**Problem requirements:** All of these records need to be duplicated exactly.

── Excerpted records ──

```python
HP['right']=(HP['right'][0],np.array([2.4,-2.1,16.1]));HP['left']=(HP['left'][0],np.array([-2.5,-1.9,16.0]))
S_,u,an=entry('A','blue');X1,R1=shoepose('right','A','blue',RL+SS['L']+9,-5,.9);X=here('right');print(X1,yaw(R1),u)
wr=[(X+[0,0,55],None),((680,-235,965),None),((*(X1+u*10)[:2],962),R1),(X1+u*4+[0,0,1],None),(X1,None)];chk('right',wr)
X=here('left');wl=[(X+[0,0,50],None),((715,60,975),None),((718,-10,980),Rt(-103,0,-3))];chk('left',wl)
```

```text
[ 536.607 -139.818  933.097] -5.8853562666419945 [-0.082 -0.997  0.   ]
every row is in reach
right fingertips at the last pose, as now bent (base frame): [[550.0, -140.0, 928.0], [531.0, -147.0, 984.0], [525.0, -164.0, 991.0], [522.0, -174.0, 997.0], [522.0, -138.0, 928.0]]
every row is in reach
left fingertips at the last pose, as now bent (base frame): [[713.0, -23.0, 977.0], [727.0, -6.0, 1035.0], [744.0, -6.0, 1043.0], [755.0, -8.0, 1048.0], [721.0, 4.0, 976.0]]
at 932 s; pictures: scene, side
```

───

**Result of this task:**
```python
HP['right']=(HP['right'][0],np.array([2.4,-2.1,16.1]));HP['left']=(HP['left'][0],np.array([-2.5,-1.9,16.0]))
S_,u,an=entry('A','blue');X1,R1=shoepose('right','A','blue',RL+SS['L']+9,-5,.9);X=here('right');print(X1,yaw(R1),u)
wr=[(X+[0,0,55],None),((680,-235,965),None),((*(X1+u*10)[:2],962),R1),(X1+u*4+[0,0,1],None),(X1,None)];chk('right',wr)
X=here('left');wl=[(X+[0,0,50],None),((715,60,975),None),((718,-10,980),Rt(-103,0,-3))];chk('left',wl)
```

```text
[ 536.607 -139.818  933.097] -5.8853562666419945 [-0.082 -0.997  0.   ]
every row is in reach
right fingertips at the last pose, as now bent (base frame): [[550.0, -140.0, 928.0], [531.0, -147.0, 984.0], [525.0, -164.0, 991.0], [522.0, -174.0, 997.0], [522.0, -138.0, 928.0]]
every row is in reach
left fingertips at the last pose, as now bent (base frame): [[713.0, -23.0, 977.0], [727.0, -6.0, 1035.0], [744.0, -6.0, 1043.0], [755.0, -8.0, 1048.0], [721.0, 4.0, 976.0]]
at 932 s; pictures: scene, side
```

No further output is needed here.